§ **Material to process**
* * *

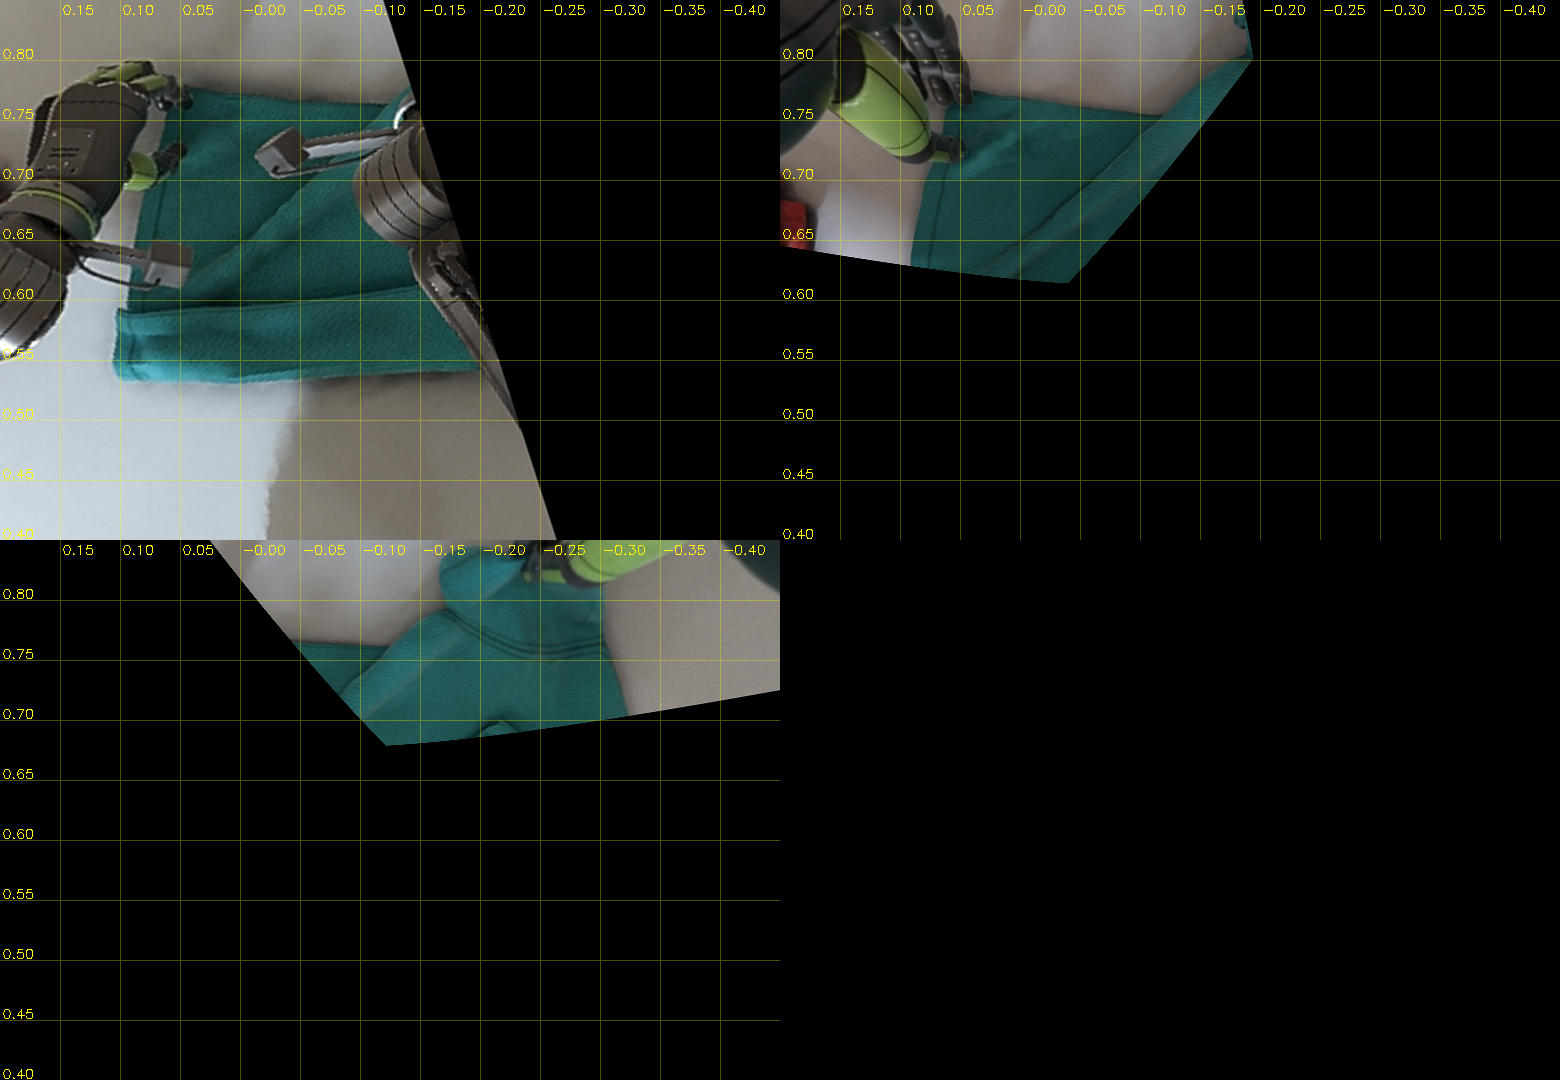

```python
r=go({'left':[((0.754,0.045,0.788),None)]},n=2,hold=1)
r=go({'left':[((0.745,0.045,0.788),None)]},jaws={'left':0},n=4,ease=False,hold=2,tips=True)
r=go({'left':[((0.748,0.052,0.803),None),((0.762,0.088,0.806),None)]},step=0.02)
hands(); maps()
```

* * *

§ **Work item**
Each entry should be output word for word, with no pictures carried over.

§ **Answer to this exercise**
```python
r=go({'left':[((0.754,0.045,0.788),None)]},n=2,hold=1)
r=go({'left':[((0.745,0.045,0.788),None)]},jaws={'left':0},n=4,ease=False,hold=2,tips=True)
r=go({'left':[((0.748,0.052,0.803),None),((0.762,0.088,0.806),None)]},step=0.02)
hands(); maps()
```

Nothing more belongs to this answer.